Tuesday, August 10, 2010

qotd: Private insurers' double contracting

American Medical News
August 9, 2010
Dropping an insurer requires care and analysis
By Victoria Stagg Elliott

Approximately 55.8% of medical practices surveyed earlier this year by the Medical Group Management Assn. said they were renegotiating or eliminating low-paying commercial payer contracts as a way of dealing with the recession.

But deciding which insurer to drop and then, if appropriate, actually taking them off the rolls requires careful analysis and handling.

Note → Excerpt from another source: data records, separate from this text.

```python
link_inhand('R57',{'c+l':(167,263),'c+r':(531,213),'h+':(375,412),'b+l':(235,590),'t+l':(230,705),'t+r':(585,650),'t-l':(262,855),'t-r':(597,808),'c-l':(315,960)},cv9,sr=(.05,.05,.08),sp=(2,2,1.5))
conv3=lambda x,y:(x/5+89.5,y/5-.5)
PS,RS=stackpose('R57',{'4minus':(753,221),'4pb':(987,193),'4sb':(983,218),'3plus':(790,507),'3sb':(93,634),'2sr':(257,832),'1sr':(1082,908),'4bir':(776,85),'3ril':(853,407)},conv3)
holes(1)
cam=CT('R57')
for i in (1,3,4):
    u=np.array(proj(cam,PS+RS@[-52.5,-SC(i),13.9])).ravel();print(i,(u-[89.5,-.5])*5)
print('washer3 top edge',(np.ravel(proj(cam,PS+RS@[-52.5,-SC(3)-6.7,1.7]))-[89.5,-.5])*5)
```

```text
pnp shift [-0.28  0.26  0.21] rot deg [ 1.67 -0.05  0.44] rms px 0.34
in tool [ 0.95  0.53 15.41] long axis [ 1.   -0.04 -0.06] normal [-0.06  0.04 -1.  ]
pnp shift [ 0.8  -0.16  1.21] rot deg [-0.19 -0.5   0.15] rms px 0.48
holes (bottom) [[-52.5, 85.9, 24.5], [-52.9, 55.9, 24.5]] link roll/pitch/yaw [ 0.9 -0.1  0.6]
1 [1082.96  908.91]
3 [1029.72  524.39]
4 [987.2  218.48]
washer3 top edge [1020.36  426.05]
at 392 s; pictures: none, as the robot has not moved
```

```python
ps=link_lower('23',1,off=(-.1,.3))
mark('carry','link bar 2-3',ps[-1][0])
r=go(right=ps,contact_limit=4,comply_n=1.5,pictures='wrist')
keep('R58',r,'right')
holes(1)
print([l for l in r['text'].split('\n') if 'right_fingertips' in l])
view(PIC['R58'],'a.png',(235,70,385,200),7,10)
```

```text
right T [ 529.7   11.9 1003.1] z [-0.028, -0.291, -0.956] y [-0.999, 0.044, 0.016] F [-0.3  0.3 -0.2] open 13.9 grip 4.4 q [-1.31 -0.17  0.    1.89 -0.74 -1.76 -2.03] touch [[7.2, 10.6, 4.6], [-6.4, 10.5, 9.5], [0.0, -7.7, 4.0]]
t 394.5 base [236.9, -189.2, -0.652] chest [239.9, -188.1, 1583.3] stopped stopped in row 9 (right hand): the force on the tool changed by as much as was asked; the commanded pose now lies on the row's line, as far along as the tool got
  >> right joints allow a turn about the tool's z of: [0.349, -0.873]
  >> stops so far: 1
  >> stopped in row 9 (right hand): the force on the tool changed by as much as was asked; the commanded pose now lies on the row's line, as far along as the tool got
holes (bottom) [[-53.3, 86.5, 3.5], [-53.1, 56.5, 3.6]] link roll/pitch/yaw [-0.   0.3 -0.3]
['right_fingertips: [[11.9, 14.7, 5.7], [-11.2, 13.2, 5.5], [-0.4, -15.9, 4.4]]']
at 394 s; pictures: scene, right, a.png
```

Questions to consider include: What are the rates that a particular insurer is paying? How does what the insurer actually pays compare with what is billed? How long does it take an insurer to pay? What is the denial rate? Are preauthorization procedures onerous and frequently required? Is there something about a payer that makes it more difficult to work with than others?

Experts suggest next looking at how many patients would be affected.

Other issues to consider include how dropping an insurer may affect referrals from other clinicians, and whether cutting a plan from the rolls means that another will cover more than a quarter of a practice's patient volume. Most experts say that particular ratio would give one insurer too much sway over a practice. However, they acknowledge that it may be unavoidable in some areas of the country because of insurance industry consolidation.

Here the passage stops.